Asian borrowers are rapidly reshaping the global funding landscape in 2025, shifting more of their debt issuance to Europe as confidence in the U.S. dollar continues to wobble. What began as a response to U.S. tariffs and trade uncertainty has evolved into a significant realignment of financing strategies across the Asia-Pacific region.
New Bloomberg data shows that 23% of Asia Pacific bond issuance this year was denominated in euros, the highest on record and up six percentage points from 2024. Euro borrowing surged 75% year-over-year to €86.4 billion ($100.7 billion) as companies and governments increasingly tapped Europe’s capital markets.
Multiple Asian deals became some of the most oversubscribed transactions in Europe’s syndicated debt market, highlighting strong demand from investors seeking diversification.
While U.S. dollar issuance is still the region’s largest funding source and is up 29% in 2025, its market share has slipped—suggesting that the long-standing U.S. financing advantage may be gradually weakening.
Why Asia Is Issuing More Euro Debt
1. Diversification Away From Dollar Dependence
“For many borrowers, the motivation goes beyond refinancing,” said Daniel Kim, co-head of Asia Pacific debt capital markets at HSBC. “There is a growing strategic need to reduce overexposure to U.S. dollar funding.”
Asian companies have become increasingly cautious as U.S. President Donald Trump’s renewed trade pressure and public criticism of the Federal Reserve inject fresh volatility into American markets. With the dollar dropping 11% against the euro, confidence in the greenback’s stability has eroded.
2. Rising Momentum for De-Dollarization
According to Ben Wang of Deutsche Bank, investors and borrowers alike are leaning into non-dollar assets.
“We’ve seen a clear shift toward currency diversification this year,” he said, noting that euro trading volumes in Deutsche Bank’s APAC business climbed from negligible levels at the start of the year to more than 10%—even 20%—in the second half.
3. Cheaper Funding Costs in Europe
Borrowers have also been drawn by favorable economics. Funding in euros has become cheaper than raising cash in U.S. dollars or many Asian currencies.
The cost of swapping euros back into dollars has fallen to a near five-year low of 3.1 basis points, significantly reducing overall funding costs.
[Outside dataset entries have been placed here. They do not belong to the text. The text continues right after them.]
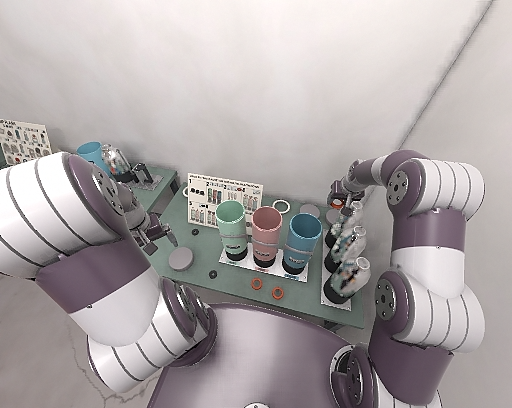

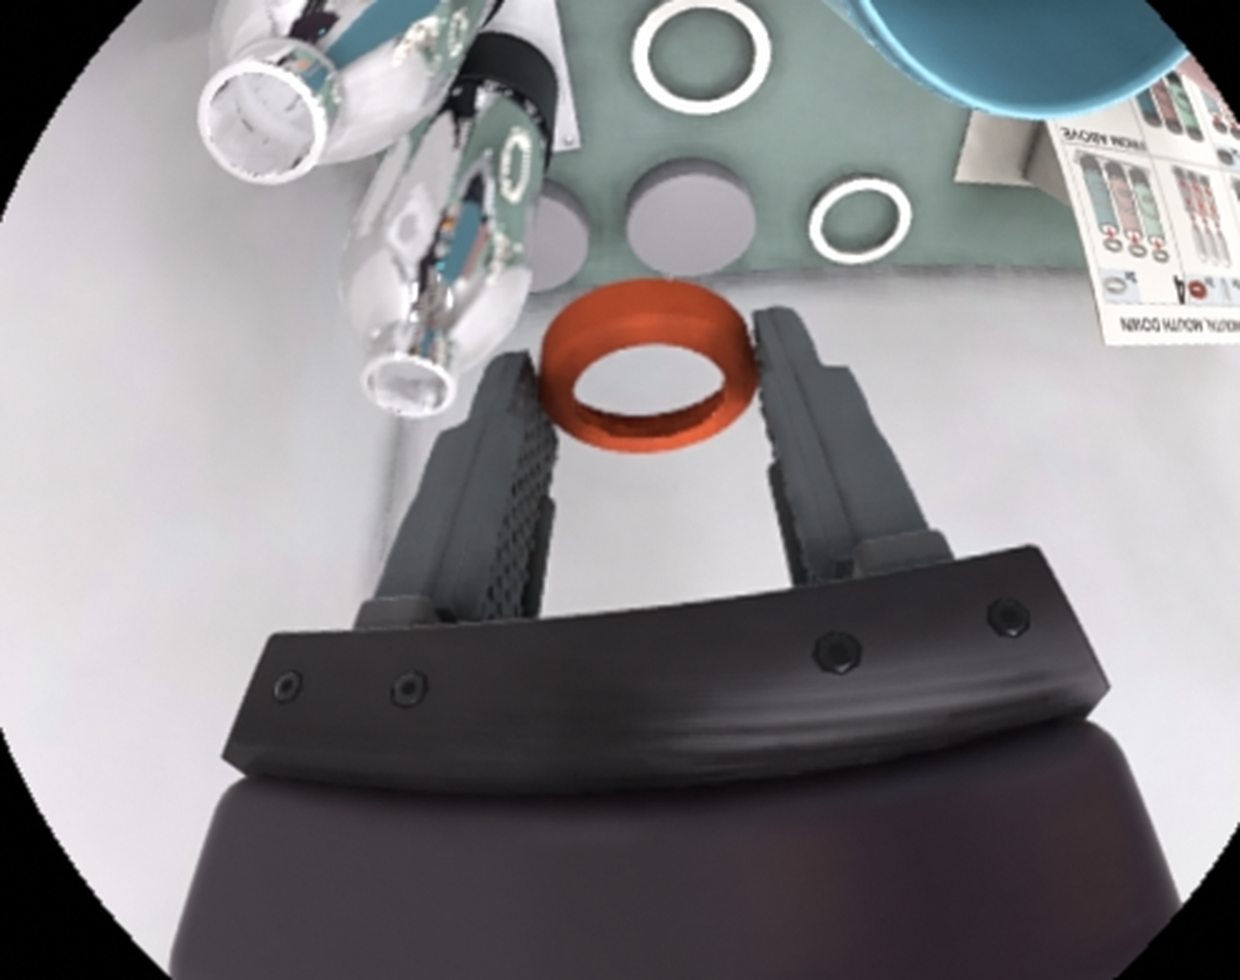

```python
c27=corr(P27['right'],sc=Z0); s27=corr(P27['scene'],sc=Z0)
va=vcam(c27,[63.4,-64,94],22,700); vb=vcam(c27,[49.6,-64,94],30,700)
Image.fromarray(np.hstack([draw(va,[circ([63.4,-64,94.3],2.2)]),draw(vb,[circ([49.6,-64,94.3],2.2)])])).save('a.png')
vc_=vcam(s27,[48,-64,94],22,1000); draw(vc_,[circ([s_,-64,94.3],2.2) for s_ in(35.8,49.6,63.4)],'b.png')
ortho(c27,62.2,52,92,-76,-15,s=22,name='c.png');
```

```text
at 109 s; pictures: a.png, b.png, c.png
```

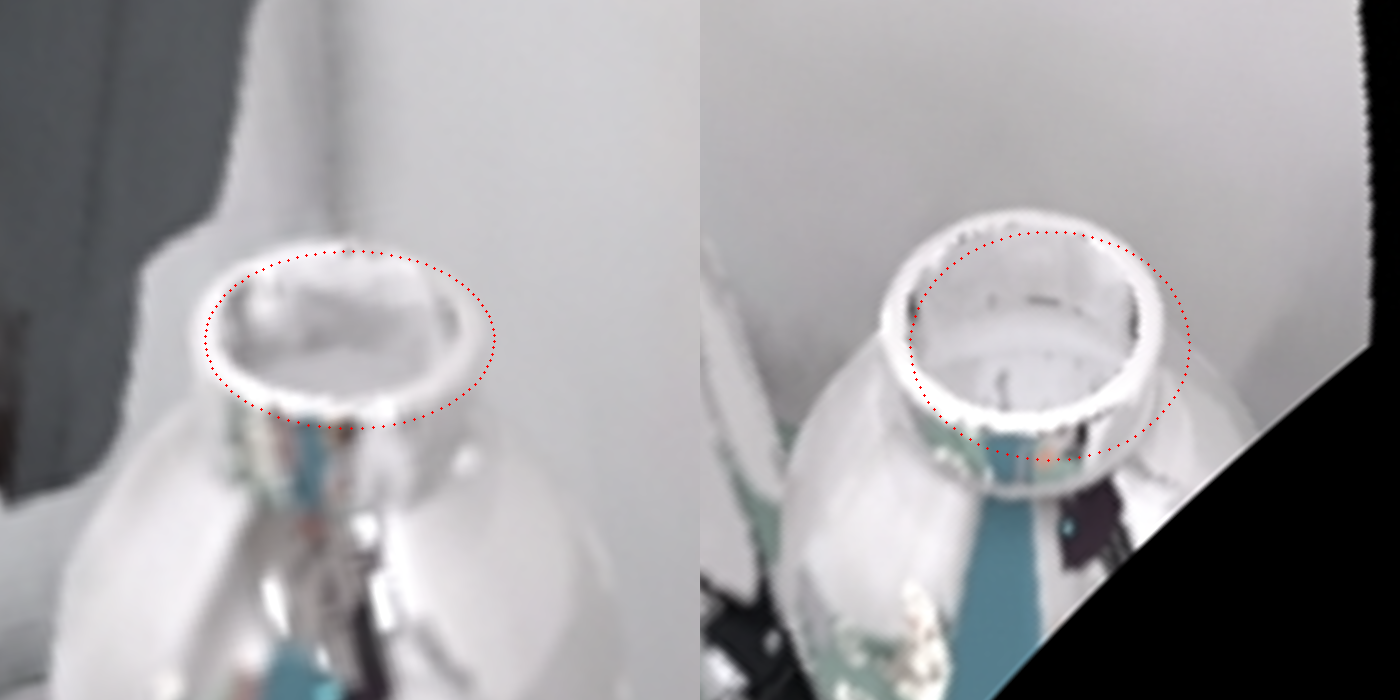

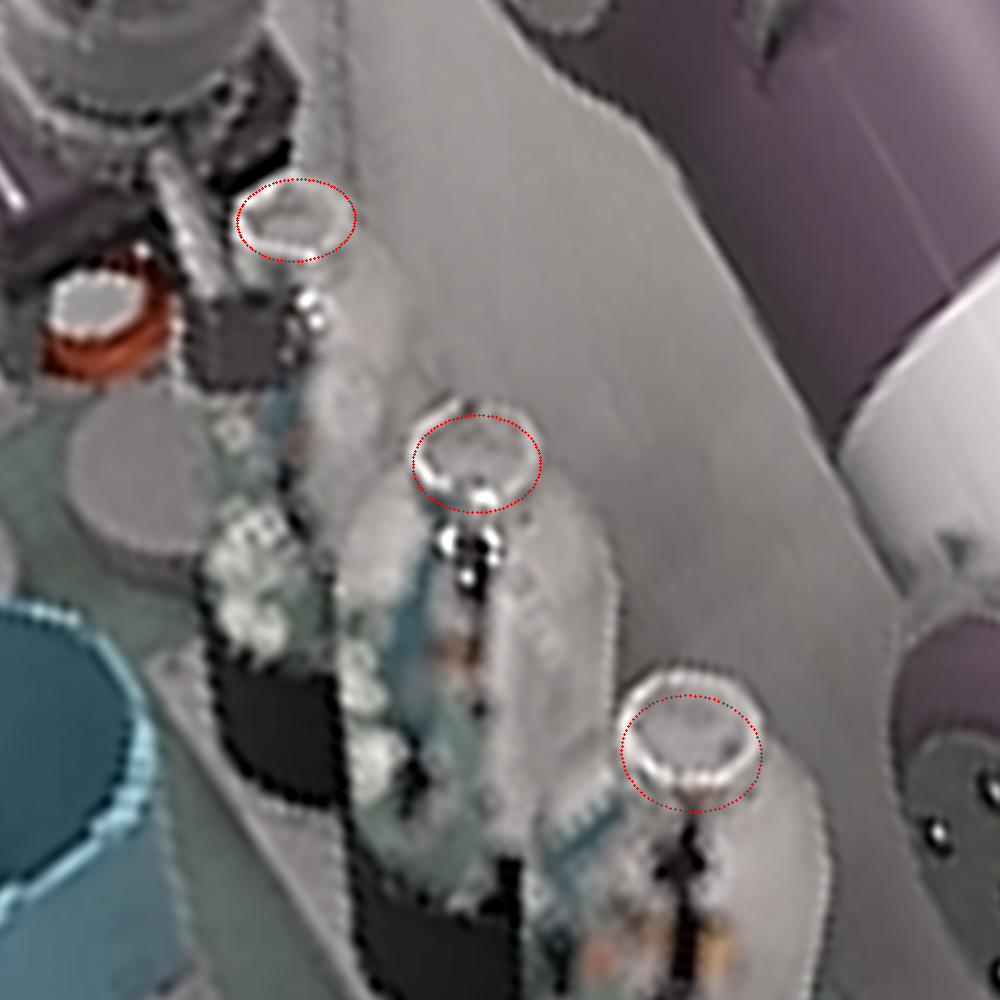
Is the Dollar Losing Its Global Status?
Predictions of the dollar’s decline have been common for decades—and consistently wrong. The greenback continues to dominate global financing:
- As of June 2025, the U.S. dollar made up 63% of all bonds issued outside borrowers’ home currencies.
- That share has risen 20 percentage points since 2007.
- The euro’s share has fallen from 32% to 25% over the same period, according to the Bank for International Settlements.
Still, analysts say the recent euro resurgence does not necessarily signal a collapsing dollar but instead reflects a normalization after years of dollar-heavy issuance.
“We are moving toward a more multipolar world,” said Martin Schulz, chief economist at Fujitsu in Japan.
Major Asian Deals Fuel Europe’s Boom
Some of 2025’s biggest and most sought-after bond sales have come from Asia:
- China issued a €4 billion sovereign deal that drew a staggering €100 billion in orders.
- NTT Inc. of Japan launched a €5.5 billion transaction, the largest euro-denominated corporate deal from Asia this year.
According to Chris Iggo of Axa Investment Managers, Europe’s expanding role offers investors a broader set of credit profiles and geographic cash-flow exposure—ultimately strengthening global markets.
What’s Next? Euro Issuance Expected to Climb Further
The momentum is unlikely to stop in 2026. Deutsche Bank analyst Owen Gallimore forecasts Asian euro-denominated issuance to rise to $125 billion next year, marking more than 20% growth.
Henry Loh of Aberdeen Investments noted that Asian issuers increasingly want a “broader global footprint” and view Europe as a critical market for future expansion.
“We expect continued growth in euro financing as companies look for stable and diversified funding channels,” he said.